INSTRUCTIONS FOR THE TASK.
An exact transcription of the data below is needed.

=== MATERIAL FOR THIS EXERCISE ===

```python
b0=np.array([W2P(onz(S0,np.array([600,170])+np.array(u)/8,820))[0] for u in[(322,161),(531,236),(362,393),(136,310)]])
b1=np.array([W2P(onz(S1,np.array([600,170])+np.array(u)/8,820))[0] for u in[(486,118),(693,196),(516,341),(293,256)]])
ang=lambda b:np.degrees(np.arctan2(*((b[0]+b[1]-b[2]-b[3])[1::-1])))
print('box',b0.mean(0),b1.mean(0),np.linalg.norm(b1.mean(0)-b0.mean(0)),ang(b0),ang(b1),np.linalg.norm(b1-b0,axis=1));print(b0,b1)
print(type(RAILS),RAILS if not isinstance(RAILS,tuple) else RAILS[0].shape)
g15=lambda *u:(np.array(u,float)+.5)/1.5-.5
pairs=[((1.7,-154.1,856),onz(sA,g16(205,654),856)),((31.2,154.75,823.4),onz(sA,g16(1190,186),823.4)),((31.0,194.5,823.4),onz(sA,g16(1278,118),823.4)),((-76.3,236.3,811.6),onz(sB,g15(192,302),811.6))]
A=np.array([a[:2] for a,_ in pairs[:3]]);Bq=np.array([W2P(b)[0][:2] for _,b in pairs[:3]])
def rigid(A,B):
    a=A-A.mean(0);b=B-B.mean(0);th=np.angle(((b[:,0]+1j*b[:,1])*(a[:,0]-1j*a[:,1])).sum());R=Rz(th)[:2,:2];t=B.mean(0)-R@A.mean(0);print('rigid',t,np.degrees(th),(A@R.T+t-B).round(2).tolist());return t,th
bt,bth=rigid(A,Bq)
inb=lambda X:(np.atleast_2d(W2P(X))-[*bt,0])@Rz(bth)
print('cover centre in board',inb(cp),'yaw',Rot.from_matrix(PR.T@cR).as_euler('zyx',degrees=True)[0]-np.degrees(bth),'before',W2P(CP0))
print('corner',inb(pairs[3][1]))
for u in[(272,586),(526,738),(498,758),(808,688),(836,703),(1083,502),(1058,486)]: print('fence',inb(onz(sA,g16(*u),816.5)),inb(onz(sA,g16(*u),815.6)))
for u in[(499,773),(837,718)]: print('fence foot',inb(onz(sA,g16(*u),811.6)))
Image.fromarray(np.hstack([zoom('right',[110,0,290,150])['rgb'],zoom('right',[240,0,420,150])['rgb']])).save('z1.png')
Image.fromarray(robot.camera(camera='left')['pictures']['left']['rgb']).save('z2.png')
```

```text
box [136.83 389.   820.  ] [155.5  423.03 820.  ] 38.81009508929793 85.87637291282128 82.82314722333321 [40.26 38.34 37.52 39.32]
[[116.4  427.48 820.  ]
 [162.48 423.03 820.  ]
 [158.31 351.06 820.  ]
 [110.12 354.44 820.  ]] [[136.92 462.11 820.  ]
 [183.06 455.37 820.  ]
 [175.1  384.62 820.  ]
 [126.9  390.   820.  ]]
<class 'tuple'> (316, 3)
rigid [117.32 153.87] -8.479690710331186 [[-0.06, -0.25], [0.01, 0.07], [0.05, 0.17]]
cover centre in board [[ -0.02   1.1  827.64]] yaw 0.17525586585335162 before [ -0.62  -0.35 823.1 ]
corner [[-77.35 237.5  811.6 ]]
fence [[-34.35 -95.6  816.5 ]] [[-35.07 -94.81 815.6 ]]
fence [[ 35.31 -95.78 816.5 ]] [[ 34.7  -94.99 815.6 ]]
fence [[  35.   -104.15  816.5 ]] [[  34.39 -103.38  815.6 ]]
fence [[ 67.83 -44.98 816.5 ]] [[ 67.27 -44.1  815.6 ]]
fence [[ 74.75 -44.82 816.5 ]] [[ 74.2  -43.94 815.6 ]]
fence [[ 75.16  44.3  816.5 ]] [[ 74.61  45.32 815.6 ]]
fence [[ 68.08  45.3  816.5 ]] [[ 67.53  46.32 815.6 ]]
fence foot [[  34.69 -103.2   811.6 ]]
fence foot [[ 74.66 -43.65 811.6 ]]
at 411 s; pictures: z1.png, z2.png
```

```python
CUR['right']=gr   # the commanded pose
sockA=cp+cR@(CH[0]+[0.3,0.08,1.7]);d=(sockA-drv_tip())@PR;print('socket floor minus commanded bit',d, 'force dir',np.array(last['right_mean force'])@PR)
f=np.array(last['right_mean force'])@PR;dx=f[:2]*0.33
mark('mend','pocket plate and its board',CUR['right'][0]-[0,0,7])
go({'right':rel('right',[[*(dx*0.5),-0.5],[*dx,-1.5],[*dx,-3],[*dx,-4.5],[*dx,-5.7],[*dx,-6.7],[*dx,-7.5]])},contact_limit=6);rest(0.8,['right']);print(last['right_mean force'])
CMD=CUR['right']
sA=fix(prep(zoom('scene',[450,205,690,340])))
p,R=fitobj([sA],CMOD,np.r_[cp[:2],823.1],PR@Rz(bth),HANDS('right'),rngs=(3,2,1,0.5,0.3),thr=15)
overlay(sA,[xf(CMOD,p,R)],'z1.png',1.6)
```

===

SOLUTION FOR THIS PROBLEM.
```python
b0=np.array([W2P(onz(S0,np.array([600,170])+np.array(u)/8,820))[0] for u in[(322,161),(531,236),(362,393),(136,310)]])
b1=np.array([W2P(onz(S1,np.array([600,170])+np.array(u)/8,820))[0] for u in[(486,118),(693,196),(516,341),(293,256)]])
ang=lambda b:np.degrees(np.arctan2(*((b[0]+b[1]-b[2]-b[3])[1::-1])))
print('box',b0.mean(0),b1.mean(0),np.linalg.norm(b1.mean(0)-b0.mean(0)),ang(b0),ang(b1),np.linalg.norm(b1-b0,axis=1));print(b0,b1)
print(type(RAILS),RAILS if not isinstance(RAILS,tuple) else RAILS[0].shape)
g15=lambda *u:(np.array(u,float)+.5)/1.5-.5
pairs=[((1.7,-154.1,856),onz(sA,g16(205,654),856)),((31.2,154.75,823.4),onz(sA,g16(1190,186),823.4)),((31.0,194.5,823.4),onz(sA,g16(1278,118),823.4)),((-76.3,236.3,811.6),onz(sB,g15(192,302),811.6))]
A=np.array([a[:2] for a,_ in pairs[:3]]);Bq=np.array([W2P(b)[0][:2] for _,b in pairs[:3]])
def rigid(A,B):
    a=A-A.mean(0);b=B-B.mean(0);th=np.angle(((b[:,0]+1j*b[:,1])*(a[:,0]-1j*a[:,1])).sum());R=Rz(th)[:2,:2];t=B.mean(0)-R@A.mean(0);print('rigid',t,np.degrees(th),(A@R.T+t-B).round(2).tolist());return t,th
bt,bth=rigid(A,Bq)
inb=lambda X:(np.atleast_2d(W2P(X))-[*bt,0])@Rz(bth)
print('cover centre in board',inb(cp),'yaw',Rot.from_matrix(PR.T@cR).as_euler('zyx',degrees=True)[0]-np.degrees(bth),'before',W2P(CP0))
print('corner',inb(pairs[3][1]))
for u in[(272,586),(526,738),(498,758),(808,688),(836,703),(1083,502),(1058,486)]: print('fence',inb(onz(sA,g16(*u),816.5)),inb(onz(sA,g16(*u),815.6)))
for u in[(499,773),(837,718)]: print('fence foot',inb(onz(sA,g16(*u),811.6)))
Image.fromarray(np.hstack([zoom('right',[110,0,290,150])['rgb'],zoom('right',[240,0,420,150])['rgb']])).save('z1.png')
Image.fromarray(robot.camera(camera='left')['pictures']['left']['rgb']).save('z2.png')
```

```text
box [136.83 389.   820.  ] [155.5  423.03 820.  ] 38.81009508929793 85.87637291282128 82.82314722333321 [40.26 38.34 37.52 39.32]
[[116.4  427.48 820.  ]
 [162.48 423.03 820.  ]
 [158.31 351.06 820.  ]
 [110.12 354.44 820.  ]] [[136.92 462.11 820.  ]
 [183.06 455.37 820.  ]
 [175.1  384.62 820.  ]
 [126.9  390.   820.  ]]
<class 'tuple'> (316, 3)
rigid [117.32 153.87] -8.479690710331186 [[-0.06, -0.25], [0.01, 0.07], [0.05, 0.17]]
cover centre in board [[ -0.02   1.1  827.64]] yaw 0.17525586585335162 before [ -0.62  -0.35 823.1 ]
corner [[-77.35 237.5  811.6 ]]
fence [[-34.35 -95.6  816.5 ]] [[-35.07 -94.81 815.6 ]]
fence [[ 35.31 -95.78 816.5 ]] [[ 34.7  -94.99 815.6 ]]
fence [[  35.   -104.15  816.5 ]] [[  34.39 -103.38  815.6 ]]
fence [[ 67.83 -44.98 816.5 ]] [[ 67.27 -44.1  815.6 ]]
fence [[ 74.75 -44.82 816.5 ]] [[ 74.2  -43.94 815.6 ]]
fence [[ 75.16  44.3  816.5 ]] [[ 74.61  45.32 815.6 ]]
fence [[ 68.08  45.3  816.5 ]] [[ 67.53  46.32 815.6 ]]
fence foot [[  34.69 -103.2   811.6 ]]
fence foot [[ 74.66 -43.65 811.6 ]]
at 411 s; pictures: z1.png, z2.png
```

```python
CUR['right']=gr   # the commanded pose
sockA=cp+cR@(CH[0]+[0.3,0.08,1.7]);d=(sockA-drv_tip())@PR;print('socket floor minus commanded bit',d, 'force dir',np.array(last['right_mean force'])@PR)
f=np.array(last['right_mean force'])@PR;dx=f[:2]*0.33
mark('mend','pocket plate and its board',CUR['right'][0]-[0,0,7])
go({'right':rel('right',[[*(dx*0.5),-0.5],[*dx,-1.5],[*dx,-3],[*dx,-4.5],[*dx,-5.7],[*dx,-6.7],[*dx,-7.5]])},contact_limit=6);rest(0.8,['right']);print(last['right_mean force'])
CMD=CUR['right']
sA=fix(prep(zoom('scene',[450,205,690,340])))
p,R=fitobj([sA],CMOD,np.r_[cp[:2],823.1],PR@Rz(bth),HANDS('right'),rngs=(3,2,1,0.5,0.3),thr=15)
overlay(sA,[xf(CMOD,p,R)],'z1.png',1.6)
```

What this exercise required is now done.